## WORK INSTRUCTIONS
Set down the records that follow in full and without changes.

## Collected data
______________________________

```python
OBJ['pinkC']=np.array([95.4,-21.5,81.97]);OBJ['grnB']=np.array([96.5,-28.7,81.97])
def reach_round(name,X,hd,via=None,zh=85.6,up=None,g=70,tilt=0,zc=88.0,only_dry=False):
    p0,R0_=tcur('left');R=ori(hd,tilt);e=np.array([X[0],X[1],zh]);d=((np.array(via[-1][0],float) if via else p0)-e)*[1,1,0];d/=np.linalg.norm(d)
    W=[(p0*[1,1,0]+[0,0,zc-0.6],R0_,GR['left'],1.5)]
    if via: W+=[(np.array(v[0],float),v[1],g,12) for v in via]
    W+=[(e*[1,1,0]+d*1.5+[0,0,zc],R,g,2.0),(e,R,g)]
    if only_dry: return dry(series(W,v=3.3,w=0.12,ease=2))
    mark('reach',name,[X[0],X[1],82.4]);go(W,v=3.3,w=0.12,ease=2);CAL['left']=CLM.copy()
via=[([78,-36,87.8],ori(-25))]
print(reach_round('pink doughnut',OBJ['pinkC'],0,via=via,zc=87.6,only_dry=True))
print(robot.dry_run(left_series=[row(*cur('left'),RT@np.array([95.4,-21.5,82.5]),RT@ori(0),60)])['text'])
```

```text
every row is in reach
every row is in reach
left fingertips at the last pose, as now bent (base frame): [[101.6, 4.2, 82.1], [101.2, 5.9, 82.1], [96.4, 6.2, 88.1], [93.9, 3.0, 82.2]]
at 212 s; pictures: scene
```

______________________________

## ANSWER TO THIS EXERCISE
```python
OBJ['pinkC']=np.array([95.4,-21.5,81.97]);OBJ['grnB']=np.array([96.5,-28.7,81.97])
def reach_round(name,X,hd,via=None,zh=85.6,up=None,g=70,tilt=0,zc=88.0,only_dry=False):
    p0,R0_=tcur('left');R=ori(hd,tilt);e=np.array([X[0],X[1],zh]);d=((np.array(via[-1][0],float) if via else p0)-e)*[1,1,0];d/=np.linalg.norm(d)
    W=[(p0*[1,1,0]+[0,0,zc-0.6],R0_,GR['left'],1.5)]
    if via: W+=[(np.array(v[0],float),v[1],g,12) for v in via]
    W+=[(e*[1,1,0]+d*1.5+[0,0,zc],R,g,2.0),(e,R,g)]
    if only_dry: return dry(series(W,v=3.3,w=0.12,ease=2))
    mark('reach',name,[X[0],X[1],82.4]);go(W,v=3.3,w=0.12,ease=2);CAL['left']=CLM.copy()
via=[([78,-36,87.8],ori(-25))]
print(reach_round('pink doughnut',OBJ['pinkC'],0,via=via,zc=87.6,only_dry=True))
print(robot.dry_run(left_series=[row(*cur('left'),RT@np.array([95.4,-21.5,82.5]),RT@ori(0),60)])['text'])
```

```text
every row is in reach
every row is in reach
left fingertips at the last pose, as now bent (base frame): [[101.6, 4.2, 82.1], [101.2, 5.9, 82.1], [96.4, 6.2, 88.1], [93.9, 3.0, 82.2]]
at 212 s; pictures: scene
```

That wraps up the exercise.